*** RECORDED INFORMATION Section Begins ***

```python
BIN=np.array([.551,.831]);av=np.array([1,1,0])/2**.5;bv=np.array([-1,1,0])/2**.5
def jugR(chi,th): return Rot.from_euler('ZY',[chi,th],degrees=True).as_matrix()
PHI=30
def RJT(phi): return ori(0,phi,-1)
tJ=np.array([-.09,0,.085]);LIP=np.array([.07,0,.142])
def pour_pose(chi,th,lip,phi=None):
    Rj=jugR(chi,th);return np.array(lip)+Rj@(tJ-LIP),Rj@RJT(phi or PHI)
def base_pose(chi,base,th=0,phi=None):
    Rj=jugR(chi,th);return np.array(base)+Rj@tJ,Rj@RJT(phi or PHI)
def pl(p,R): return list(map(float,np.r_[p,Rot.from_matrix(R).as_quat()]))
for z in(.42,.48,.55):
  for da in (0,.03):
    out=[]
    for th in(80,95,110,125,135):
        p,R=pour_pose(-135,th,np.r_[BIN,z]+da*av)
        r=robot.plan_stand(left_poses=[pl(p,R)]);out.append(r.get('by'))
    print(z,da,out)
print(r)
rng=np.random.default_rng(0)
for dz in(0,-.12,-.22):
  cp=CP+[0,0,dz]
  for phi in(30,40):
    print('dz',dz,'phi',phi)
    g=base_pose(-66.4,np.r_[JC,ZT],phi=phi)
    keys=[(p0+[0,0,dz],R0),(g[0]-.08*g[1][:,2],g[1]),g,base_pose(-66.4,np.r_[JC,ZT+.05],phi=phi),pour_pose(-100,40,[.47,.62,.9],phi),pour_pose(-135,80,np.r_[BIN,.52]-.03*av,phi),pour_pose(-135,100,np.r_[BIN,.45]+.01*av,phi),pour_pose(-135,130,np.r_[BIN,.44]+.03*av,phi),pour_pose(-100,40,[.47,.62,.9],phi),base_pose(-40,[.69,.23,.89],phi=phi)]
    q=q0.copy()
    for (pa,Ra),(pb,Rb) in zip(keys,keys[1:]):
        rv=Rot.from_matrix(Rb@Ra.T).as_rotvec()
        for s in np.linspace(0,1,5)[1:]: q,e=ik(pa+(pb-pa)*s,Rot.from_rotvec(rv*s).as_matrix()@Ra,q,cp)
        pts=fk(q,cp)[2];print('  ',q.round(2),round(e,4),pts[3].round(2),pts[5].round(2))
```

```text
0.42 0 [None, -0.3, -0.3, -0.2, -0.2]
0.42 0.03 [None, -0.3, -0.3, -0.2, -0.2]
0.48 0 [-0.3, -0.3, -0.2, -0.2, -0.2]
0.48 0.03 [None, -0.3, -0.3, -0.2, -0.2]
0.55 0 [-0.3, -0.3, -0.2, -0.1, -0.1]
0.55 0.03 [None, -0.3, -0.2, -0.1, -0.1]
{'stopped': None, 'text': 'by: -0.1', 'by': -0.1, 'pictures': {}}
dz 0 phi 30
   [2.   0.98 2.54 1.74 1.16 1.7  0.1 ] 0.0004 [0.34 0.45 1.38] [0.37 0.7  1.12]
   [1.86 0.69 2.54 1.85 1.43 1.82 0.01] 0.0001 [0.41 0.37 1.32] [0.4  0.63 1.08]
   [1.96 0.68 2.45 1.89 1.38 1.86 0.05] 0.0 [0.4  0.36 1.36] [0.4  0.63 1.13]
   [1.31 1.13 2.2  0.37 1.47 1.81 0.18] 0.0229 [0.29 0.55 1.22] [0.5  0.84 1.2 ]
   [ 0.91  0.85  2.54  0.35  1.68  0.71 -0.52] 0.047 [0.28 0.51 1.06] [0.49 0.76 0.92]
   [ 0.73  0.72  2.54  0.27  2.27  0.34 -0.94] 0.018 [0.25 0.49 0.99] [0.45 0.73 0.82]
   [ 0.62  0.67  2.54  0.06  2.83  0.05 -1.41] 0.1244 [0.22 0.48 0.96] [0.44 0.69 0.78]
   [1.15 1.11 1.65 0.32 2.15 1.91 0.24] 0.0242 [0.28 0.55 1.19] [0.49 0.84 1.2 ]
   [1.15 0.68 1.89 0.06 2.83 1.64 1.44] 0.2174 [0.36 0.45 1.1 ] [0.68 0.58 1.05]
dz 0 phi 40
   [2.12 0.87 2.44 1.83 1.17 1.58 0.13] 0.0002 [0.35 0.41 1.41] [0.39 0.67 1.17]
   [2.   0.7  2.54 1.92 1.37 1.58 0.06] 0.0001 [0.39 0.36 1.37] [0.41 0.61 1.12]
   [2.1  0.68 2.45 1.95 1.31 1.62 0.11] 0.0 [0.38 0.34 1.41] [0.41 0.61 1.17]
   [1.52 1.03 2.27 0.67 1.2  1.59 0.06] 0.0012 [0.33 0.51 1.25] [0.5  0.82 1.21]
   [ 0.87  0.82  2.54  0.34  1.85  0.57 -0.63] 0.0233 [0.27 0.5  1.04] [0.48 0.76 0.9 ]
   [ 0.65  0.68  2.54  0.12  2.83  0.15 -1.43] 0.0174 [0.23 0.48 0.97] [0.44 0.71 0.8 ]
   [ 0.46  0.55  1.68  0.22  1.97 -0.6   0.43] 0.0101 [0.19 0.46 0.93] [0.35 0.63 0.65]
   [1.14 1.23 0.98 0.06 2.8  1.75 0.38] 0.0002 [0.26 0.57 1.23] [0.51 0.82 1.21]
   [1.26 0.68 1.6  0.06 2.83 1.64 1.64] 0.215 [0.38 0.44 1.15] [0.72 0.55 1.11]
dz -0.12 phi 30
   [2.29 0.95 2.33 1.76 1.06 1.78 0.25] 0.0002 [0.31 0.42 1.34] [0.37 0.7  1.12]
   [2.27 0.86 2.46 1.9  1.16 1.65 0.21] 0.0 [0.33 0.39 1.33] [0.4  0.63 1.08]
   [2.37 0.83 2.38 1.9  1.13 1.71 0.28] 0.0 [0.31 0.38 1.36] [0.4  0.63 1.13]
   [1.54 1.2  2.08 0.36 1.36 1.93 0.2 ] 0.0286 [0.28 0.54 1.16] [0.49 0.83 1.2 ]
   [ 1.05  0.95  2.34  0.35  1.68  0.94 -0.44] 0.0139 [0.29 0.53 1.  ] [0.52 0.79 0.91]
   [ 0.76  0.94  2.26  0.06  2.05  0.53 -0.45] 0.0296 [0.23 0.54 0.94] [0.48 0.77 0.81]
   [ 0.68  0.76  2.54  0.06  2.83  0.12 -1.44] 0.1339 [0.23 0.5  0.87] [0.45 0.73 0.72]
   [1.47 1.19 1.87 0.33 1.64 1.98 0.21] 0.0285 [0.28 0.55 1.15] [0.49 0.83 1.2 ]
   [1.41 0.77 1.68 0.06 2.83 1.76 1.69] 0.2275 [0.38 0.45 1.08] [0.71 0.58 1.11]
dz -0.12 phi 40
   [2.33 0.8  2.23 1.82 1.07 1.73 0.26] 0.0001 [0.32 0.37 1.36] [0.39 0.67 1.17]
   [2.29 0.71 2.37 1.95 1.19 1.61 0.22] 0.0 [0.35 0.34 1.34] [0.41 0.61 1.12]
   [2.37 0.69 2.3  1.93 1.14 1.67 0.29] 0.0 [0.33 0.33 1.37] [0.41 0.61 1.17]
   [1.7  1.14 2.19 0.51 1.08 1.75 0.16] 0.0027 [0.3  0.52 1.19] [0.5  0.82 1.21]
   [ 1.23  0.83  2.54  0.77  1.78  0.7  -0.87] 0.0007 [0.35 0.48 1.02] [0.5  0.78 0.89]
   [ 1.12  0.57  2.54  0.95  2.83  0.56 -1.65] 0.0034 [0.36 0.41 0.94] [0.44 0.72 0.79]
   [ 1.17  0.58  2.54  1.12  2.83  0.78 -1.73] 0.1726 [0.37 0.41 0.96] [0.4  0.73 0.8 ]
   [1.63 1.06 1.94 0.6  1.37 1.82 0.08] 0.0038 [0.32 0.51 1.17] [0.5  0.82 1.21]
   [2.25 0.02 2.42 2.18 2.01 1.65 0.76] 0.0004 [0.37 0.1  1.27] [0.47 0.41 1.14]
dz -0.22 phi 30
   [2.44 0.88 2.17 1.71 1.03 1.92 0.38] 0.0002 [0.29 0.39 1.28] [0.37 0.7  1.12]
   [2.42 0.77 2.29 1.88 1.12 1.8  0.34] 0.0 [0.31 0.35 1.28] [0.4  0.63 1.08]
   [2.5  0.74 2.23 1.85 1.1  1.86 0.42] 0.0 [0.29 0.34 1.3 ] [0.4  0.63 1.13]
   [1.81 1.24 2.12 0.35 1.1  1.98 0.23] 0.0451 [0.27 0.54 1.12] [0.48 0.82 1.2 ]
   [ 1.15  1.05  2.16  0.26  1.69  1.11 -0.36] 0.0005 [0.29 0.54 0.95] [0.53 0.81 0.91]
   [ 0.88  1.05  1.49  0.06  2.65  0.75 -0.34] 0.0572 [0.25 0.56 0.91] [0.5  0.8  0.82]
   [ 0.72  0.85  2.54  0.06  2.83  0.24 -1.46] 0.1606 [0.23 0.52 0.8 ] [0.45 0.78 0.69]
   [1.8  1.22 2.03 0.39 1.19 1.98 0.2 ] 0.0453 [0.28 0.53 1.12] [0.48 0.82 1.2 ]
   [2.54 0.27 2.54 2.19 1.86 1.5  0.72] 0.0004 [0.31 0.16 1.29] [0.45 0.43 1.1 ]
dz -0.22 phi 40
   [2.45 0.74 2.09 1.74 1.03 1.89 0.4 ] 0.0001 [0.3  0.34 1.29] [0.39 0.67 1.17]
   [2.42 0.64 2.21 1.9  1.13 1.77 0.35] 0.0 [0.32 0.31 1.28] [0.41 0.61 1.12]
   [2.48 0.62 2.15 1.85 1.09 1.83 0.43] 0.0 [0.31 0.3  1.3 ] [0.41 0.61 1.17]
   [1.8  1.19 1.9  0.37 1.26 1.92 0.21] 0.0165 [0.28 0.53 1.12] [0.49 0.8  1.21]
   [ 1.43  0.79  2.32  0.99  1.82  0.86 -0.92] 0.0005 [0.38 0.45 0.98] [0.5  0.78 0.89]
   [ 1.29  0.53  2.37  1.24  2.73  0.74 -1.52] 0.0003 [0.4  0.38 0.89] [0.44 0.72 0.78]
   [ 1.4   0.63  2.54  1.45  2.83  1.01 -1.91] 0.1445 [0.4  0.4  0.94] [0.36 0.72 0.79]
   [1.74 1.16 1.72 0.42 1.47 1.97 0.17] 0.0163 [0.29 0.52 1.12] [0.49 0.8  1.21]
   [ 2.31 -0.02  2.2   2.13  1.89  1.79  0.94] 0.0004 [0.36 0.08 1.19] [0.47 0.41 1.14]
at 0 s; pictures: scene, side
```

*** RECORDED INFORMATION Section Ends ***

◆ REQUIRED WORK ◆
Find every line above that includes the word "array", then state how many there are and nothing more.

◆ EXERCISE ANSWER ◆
4